The Philippines' monolithic ruling party is showing signs of erosion. On Monday President Ferdinand Marcos fired his foreign minister, Arturo Tolentino, and on Tuesday Labor Minister Blas Ople resigned after being reprimanded by Mr. Marcos for saying that the political system of the government depended upon patronage.
In firing Tolentino and reprimanding Mr. Ople, Marcos is signaling that he is back in the saddle and ready to crack the whip on maverick party members who criticized -- or even ridiculed -- him during his latest bout of illness.
But the more the public perceives Marcos as ill, the more assertive have become the members of the ruling New Society Movement (KBL) who see themselves as Marcos's replacement.
In firing Mr. Tolentino, Marcos said the foreign minister has publicly taken positions that are ``incompatible with those of the government and myself.'' Even before Tolentino was appointed foreign minister last year, he had taken an independent stance from the KBL. But what triggered the firing was Tolentino's criticism of Marcos's recent move in appointing and recalling certain ambassadors. Tolentino had reportedly said the moves did not fall under the President's power.
Tolentino is one of a few KBL members who have been actively dissociating themselves from the party since Marcos's popularity started to quickly deteriorate after the assassination of opposition leader Benigno Aquino Jr. in August 1983. His sacking was therefore hardly a surprise, not the least to Tolentino himself. He had been needling Marcos, almost provoking the President's action.
It was Tolentino's distance from the official party line that considerably helped him win a seat in the National Assembly (parliament) during the election last May. He was the only KBL candidate who won a seat in the city of Manila. And even after being appointed foreign minister, Tolentino continued criticizing Marcos's policies, especially the way the President frequently used his power to make laws outside the parliament and order the arrest and detention of suspected subversives.
When Marcos fired Tolentino, he also sent a warning letter to Labor Minister Ople. Ople, who is expected to run in the presidential elections in 1987, resigned the next day. Marcos had not acted on Ople's resignation.
Ever since Marcos took ill last November, a number of KBL members have been maneuvering for position, trying to discreetly project themselves as potential presidential candidates in the post-Marcos era. Some have even tried to project themselves as having been victims of, rather than participants in, the degeneracy of the Marcos administration.
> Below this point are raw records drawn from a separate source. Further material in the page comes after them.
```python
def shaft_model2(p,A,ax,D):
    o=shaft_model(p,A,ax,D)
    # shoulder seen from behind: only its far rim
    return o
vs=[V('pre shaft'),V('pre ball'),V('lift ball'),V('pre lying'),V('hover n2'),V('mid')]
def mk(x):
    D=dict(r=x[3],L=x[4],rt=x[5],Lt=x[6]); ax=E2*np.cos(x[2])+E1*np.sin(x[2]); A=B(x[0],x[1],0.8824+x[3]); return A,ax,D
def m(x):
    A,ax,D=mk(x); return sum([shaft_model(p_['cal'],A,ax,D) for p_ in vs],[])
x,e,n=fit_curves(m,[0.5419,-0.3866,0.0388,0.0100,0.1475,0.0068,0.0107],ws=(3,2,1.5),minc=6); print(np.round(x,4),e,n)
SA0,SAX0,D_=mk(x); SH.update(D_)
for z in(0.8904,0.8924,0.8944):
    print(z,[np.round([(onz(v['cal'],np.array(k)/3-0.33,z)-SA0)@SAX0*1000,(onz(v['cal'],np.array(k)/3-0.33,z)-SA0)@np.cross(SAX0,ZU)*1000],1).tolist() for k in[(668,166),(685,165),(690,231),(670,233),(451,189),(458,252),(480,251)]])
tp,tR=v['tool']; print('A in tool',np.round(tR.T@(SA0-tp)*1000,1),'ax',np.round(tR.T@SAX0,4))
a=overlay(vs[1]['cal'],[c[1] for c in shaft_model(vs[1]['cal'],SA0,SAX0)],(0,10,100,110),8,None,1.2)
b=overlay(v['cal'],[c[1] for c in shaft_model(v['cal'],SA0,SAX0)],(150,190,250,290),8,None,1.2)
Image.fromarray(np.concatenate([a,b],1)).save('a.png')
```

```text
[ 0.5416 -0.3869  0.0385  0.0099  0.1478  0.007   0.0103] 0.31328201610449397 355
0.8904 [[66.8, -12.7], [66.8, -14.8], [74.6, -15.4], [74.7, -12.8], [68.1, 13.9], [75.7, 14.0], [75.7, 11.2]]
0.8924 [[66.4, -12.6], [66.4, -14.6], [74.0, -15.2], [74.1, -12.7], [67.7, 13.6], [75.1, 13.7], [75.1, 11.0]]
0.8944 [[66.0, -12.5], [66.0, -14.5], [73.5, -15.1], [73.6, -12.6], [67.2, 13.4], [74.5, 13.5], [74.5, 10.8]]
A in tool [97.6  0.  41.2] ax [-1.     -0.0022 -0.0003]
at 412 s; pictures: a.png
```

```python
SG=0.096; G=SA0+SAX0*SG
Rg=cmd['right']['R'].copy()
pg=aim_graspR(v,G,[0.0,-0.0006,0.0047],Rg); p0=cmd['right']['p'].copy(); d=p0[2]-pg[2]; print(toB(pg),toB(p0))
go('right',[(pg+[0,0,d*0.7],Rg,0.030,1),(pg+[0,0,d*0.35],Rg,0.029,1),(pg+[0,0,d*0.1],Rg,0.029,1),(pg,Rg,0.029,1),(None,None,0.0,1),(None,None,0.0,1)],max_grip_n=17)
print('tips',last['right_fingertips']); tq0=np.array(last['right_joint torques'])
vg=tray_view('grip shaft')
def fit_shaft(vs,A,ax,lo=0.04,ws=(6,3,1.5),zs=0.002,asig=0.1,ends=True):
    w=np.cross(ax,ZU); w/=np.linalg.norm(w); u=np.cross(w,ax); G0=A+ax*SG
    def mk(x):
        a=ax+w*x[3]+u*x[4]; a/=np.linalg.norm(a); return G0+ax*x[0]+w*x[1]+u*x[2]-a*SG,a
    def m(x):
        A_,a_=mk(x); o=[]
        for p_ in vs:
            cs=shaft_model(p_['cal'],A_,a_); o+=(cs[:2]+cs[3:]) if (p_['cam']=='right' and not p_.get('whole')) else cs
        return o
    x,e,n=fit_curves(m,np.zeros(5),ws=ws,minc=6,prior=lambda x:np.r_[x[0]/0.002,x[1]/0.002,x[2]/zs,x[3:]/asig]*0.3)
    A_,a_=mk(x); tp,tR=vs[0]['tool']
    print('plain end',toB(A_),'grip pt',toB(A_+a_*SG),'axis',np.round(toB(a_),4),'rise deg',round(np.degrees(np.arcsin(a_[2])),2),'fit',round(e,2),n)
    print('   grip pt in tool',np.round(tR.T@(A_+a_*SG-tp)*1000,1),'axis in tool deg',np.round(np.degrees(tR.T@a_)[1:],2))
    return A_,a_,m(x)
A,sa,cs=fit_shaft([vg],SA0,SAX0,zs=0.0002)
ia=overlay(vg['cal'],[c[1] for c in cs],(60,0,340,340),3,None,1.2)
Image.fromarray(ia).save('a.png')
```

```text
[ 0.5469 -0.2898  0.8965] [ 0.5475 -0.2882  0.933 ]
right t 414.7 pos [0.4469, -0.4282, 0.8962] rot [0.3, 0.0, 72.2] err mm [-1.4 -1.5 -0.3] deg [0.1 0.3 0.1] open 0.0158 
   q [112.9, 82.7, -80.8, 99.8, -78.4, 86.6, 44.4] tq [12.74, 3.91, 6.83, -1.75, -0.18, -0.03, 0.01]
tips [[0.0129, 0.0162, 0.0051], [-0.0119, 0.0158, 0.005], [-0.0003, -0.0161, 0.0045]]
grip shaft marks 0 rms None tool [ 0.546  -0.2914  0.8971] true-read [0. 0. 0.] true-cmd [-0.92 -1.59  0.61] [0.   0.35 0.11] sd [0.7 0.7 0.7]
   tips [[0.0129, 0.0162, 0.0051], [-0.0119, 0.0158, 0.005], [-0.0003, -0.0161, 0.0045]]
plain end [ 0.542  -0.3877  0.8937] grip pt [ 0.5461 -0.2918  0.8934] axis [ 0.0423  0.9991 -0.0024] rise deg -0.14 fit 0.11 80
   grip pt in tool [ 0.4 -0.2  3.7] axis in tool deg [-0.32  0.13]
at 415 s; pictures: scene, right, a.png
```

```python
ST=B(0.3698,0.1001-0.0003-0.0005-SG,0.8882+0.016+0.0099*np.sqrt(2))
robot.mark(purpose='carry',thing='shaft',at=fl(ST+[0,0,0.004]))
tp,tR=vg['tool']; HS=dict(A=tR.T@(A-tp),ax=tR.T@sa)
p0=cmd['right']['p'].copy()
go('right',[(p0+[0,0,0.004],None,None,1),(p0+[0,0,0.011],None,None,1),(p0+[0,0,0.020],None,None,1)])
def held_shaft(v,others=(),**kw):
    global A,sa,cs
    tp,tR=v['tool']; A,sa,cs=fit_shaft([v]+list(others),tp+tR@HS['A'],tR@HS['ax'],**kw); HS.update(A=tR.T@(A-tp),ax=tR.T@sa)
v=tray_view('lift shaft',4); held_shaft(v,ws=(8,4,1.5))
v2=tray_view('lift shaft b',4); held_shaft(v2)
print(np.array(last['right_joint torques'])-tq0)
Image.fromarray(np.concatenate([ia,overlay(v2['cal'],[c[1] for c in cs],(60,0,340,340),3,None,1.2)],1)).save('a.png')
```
Tolentino, however, vehemently denies he has presidential ambitions. He says he is merely interested in continuing his law practice.
Although Marcos appears to have regained some physical strength, his recovery has not squelched questions about his long-term health. It has become evident over the past few years that whatever his ailment is, it is of the recurring type, and that each time he fell ill, he took longer to bounce back. Each time he never quite recovered his earlier strength.
It is not only KBL members who are showing more assertiveness. The Supreme Court, whose powers have been dimmed under Marcos, has also shown signs of stirring up. Recent court decisions have embarrassed the government -- most recently its orders to release several alleged subversives detained under Marcos's Preventive Detention Action. Because a PDA is issued by Marcos, the court ruling asserted judicial supremacy over the President's powers.
A number of cases before the Supreme Court could bring it into direct conflict with the government. One major issue is the court's authority over decisions of the Commission on Elections (Comelec), some of which have been questioned before the court by opposition politicians. With local elections due next January, the government would not welcome the Supreme Court's looking over Comelec's shoulder.
A confrontation between the government and the Supreme Court could have serious repercussions. If the government refuses to acknowledge the ultimate authority of the Supreme Court, it will spell the end of the elaborate legalism that Marcos has cultivated around his rule.
Meanwhile, Marcos's recovery will dampen, at least for the time being, the intense rivalries among presidential hopefuls within the ruling KBL. But there is little doubt who has emerged as the front-runner.
That is none other than Imelda Marcos, the President's powerful and ambitious wife. Two other principal contenders, Ople and Defense Minister Juan Ponce Enrile, seem to have stepped back from the maneuvers.
In a recent interview with this correspondent, Ople said, ``The President has become more solicitous and caring for Mrs. Marcos.''
Ople admits that among the KBL leaders, Mrs. Marcos's ``political star shines the brightest.''
In the absence of a strong alternative candidate either from the opposition or from a breakaway KBL group, few would be willing to oppose her. While Mrs. Marcos is not generally popular, as evidenced by the KBL's failure in her home turf, Metro Manila, during the last election, the opposition appears to underestimate her and will probably not back a common candidate to oppose her. In that situation, many KBL members believe she would have a good chance of winning and would be willing to throw their lot with her.